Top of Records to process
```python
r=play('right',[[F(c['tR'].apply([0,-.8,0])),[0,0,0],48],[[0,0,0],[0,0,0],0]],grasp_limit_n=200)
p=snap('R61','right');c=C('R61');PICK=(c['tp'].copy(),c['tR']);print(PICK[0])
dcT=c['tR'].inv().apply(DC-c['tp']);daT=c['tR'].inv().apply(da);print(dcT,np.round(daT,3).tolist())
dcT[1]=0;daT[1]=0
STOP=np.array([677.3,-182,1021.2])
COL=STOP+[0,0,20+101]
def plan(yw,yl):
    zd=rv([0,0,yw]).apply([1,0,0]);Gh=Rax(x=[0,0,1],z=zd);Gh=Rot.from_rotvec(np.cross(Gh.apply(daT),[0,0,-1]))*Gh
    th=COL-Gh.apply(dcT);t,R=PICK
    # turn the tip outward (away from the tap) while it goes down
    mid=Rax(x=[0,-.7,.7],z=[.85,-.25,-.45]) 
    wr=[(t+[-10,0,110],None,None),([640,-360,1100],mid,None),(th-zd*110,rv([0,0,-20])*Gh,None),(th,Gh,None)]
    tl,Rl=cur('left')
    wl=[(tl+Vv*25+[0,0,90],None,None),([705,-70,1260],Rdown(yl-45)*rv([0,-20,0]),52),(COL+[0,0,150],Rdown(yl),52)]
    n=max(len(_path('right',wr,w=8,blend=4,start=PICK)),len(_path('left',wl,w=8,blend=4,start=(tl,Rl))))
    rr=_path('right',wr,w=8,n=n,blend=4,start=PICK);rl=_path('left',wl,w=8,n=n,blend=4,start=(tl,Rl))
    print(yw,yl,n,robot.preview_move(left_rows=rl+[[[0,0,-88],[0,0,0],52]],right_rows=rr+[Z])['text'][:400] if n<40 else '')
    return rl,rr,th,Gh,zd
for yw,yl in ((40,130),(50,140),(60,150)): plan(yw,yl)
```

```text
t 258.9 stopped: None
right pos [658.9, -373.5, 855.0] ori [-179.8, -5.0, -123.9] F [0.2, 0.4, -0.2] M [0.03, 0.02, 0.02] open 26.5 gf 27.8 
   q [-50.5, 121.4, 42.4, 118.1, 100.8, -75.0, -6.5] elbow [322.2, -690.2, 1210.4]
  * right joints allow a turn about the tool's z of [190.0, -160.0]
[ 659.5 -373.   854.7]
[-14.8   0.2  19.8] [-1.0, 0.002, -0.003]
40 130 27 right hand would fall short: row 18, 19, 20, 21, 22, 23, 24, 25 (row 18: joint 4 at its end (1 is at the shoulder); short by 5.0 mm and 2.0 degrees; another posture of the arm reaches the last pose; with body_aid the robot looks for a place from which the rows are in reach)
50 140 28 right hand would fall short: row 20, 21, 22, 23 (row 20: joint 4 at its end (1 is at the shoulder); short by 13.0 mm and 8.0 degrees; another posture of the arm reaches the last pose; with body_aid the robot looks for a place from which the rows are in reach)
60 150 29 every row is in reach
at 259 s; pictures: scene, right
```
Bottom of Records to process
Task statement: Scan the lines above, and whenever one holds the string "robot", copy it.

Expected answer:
    print(yw,yl,n,robot.preview_move(left_rows=rl+[[[0,0,-88],[0,0,0],52]],right_rows=rr+[Z])['text'][:400] if n<40 else '')
40 130 27 right hand would fall short: row 18, 19, 20, 21, 22, 23, 24, 25 (row 18: joint 4 at its end (1 is at the shoulder); short by 5.0 mm and 2.0 degrees; another posture of the arm reaches the last pose; with body_aid the robot looks for a place from which the rows are in reach)
50 140 28 right hand would fall short: row 20, 21, 22, 23 (row 20: joint 4 at its end (1 is at the shoulder); short by 13.0 mm and 8.0 degrees; another posture of the arm reaches the last pose; with body_aid the robot looks for a place from which the rows are in reach)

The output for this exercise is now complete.